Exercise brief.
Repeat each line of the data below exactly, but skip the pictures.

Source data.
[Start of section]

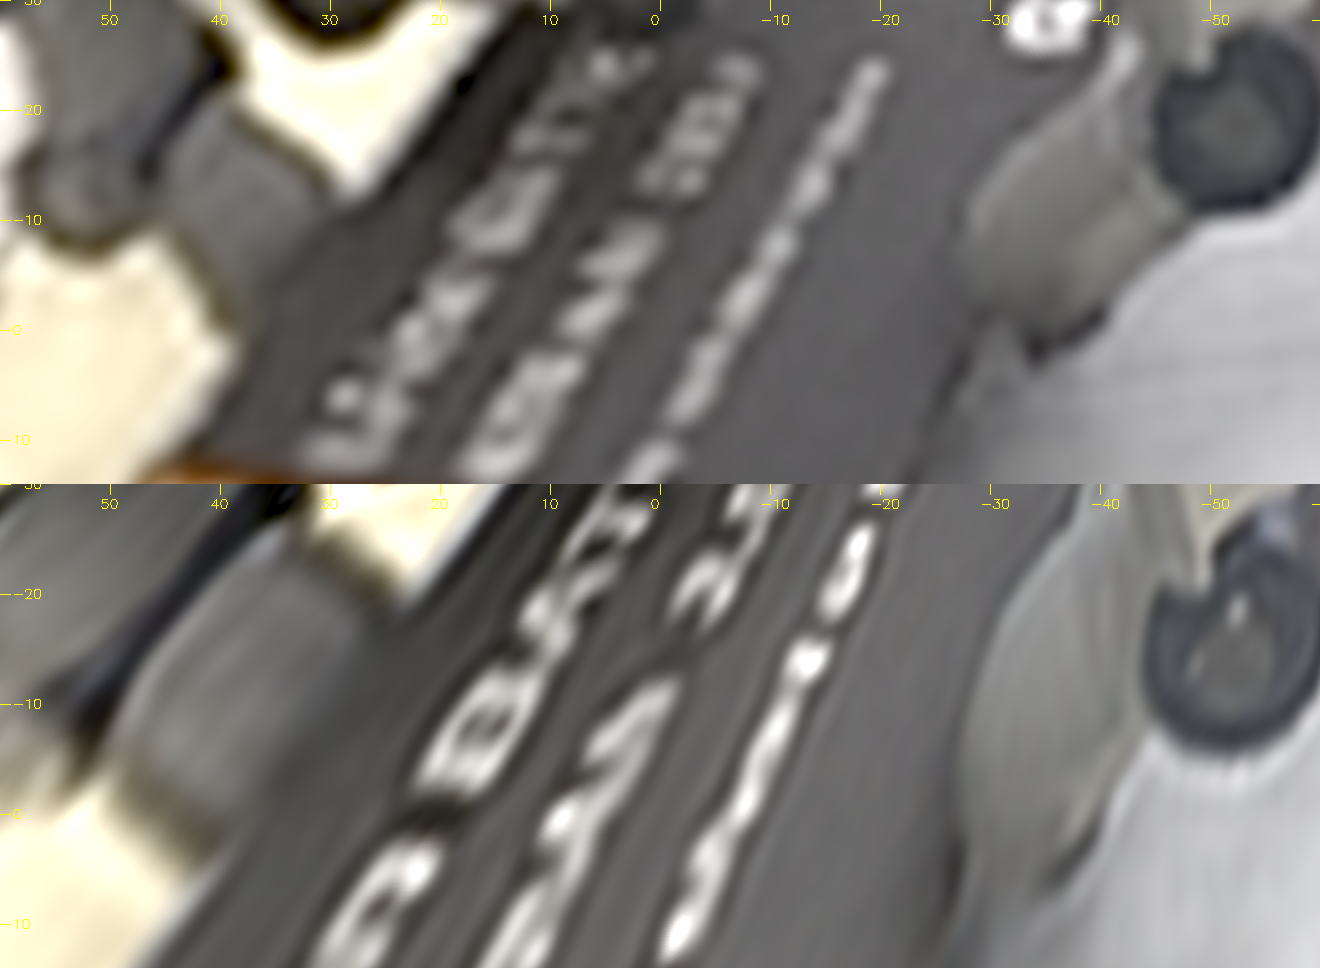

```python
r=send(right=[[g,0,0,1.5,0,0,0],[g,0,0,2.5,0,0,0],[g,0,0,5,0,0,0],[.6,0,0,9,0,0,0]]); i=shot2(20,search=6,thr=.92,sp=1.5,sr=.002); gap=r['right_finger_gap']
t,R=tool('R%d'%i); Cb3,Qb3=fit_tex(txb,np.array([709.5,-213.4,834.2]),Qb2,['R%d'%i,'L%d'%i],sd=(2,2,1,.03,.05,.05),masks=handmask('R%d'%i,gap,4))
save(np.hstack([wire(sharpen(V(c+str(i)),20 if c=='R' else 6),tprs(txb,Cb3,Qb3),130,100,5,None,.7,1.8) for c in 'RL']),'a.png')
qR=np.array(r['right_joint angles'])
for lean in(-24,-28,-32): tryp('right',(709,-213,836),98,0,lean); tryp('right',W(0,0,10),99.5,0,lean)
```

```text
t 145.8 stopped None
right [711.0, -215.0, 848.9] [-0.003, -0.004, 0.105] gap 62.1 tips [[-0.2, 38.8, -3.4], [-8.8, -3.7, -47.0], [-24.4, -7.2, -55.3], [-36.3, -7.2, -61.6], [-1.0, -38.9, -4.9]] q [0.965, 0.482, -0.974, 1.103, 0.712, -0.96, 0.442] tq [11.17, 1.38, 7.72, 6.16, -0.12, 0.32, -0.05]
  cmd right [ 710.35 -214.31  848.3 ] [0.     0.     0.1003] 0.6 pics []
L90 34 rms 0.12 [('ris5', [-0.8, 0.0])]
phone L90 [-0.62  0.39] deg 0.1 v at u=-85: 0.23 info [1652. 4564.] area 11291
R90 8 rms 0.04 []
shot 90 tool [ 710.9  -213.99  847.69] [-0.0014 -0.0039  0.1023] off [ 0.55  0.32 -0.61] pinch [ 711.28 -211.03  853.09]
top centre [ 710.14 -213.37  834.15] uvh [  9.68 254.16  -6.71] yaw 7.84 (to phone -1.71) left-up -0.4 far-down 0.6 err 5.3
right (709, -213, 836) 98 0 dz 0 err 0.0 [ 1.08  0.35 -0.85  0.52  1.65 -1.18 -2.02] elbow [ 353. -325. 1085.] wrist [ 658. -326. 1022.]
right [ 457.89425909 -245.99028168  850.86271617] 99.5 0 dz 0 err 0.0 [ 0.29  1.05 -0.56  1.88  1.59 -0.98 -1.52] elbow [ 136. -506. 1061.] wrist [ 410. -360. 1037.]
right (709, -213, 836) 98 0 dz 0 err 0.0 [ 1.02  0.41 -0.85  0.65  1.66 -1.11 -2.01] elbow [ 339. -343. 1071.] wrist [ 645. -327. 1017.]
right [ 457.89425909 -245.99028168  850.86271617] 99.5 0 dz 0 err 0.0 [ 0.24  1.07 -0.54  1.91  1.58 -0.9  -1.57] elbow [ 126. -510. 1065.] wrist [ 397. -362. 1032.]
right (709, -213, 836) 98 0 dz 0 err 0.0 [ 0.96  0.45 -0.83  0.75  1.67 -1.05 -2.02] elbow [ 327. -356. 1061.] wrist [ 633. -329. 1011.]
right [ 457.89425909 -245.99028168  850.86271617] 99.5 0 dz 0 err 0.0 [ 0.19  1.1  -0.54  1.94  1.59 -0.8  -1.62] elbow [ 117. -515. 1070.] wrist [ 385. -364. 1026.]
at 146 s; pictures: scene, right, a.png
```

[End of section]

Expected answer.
```python
r=send(right=[[g,0,0,1.5,0,0,0],[g,0,0,2.5,0,0,0],[g,0,0,5,0,0,0],[.6,0,0,9,0,0,0]]); i=shot2(20,search=6,thr=.92,sp=1.5,sr=.002); gap=r['right_finger_gap']
t,R=tool('R%d'%i); Cb3,Qb3=fit_tex(txb,np.array([709.5,-213.4,834.2]),Qb2,['R%d'%i,'L%d'%i],sd=(2,2,1,.03,.05,.05),masks=handmask('R%d'%i,gap,4))
save(np.hstack([wire(sharpen(V(c+str(i)),20 if c=='R' else 6),tprs(txb,Cb3,Qb3),130,100,5,None,.7,1.8) for c in 'RL']),'a.png')
qR=np.array(r['right_joint angles'])
for lean in(-24,-28,-32): tryp('right',(709,-213,836),98,0,lean); tryp('right',W(0,0,10),99.5,0,lean)
```

```text
t 145.8 stopped None
right [711.0, -215.0, 848.9] [-0.003, -0.004, 0.105] gap 62.1 tips [[-0.2, 38.8, -3.4], [-8.8, -3.7, -47.0], [-24.4, -7.2, -55.3], [-36.3, -7.2, -61.6], [-1.0, -38.9, -4.9]] q [0.965, 0.482, -0.974, 1.103, 0.712, -0.96, 0.442] tq [11.17, 1.38, 7.72, 6.16, -0.12, 0.32, -0.05]
  cmd right [ 710.35 -214.31  848.3 ] [0.     0.     0.1003] 0.6 pics []
L90 34 rms 0.12 [('ris5', [-0.8, 0.0])]
phone L90 [-0.62  0.39] deg 0.1 v at u=-85: 0.23 info [1652. 4564.] area 11291
R90 8 rms 0.04 []
shot 90 tool [ 710.9  -213.99  847.69] [-0.0014 -0.0039  0.1023] off [ 0.55  0.32 -0.61] pinch [ 711.28 -211.03  853.09]
top centre [ 710.14 -213.37  834.15] uvh [  9.68 254.16  -6.71] yaw 7.84 (to phone -1.71) left-up -0.4 far-down 0.6 err 5.3
right (709, -213, 836) 98 0 dz 0 err 0.0 [ 1.08  0.35 -0.85  0.52  1.65 -1.18 -2.02] elbow [ 353. -325. 1085.] wrist [ 658. -326. 1022.]
right [ 457.89425909 -245.99028168  850.86271617] 99.5 0 dz 0 err 0.0 [ 0.29  1.05 -0.56  1.88  1.59 -0.98 -1.52] elbow [ 136. -506. 1061.] wrist [ 410. -360. 1037.]
right (709, -213, 836) 98 0 dz 0 err 0.0 [ 1.02  0.41 -0.85  0.65  1.66 -1.11 -2.01] elbow [ 339. -343. 1071.] wrist [ 645. -327. 1017.]
right [ 457.89425909 -245.99028168  850.86271617] 99.5 0 dz 0 err 0.0 [ 0.24  1.07 -0.54  1.91  1.58 -0.9  -1.57] elbow [ 126. -510. 1065.] wrist [ 397. -362. 1032.]
right (709, -213, 836) 98 0 dz 0 err 0.0 [ 0.96  0.45 -0.83  0.75  1.67 -1.05 -2.02] elbow [ 327. -356. 1061.] wrist [ 633. -329. 1011.]
right [ 457.89425909 -245.99028168  850.86271617] 99.5 0 dz 0 err 0.0 [ 0.19  1.1  -0.54  1.94  1.59 -0.8  -1.62] elbow [ 117. -515. 1070.] wrist [ 385. -364. 1026.]
at 146 s; pictures: scene, right, a.png
```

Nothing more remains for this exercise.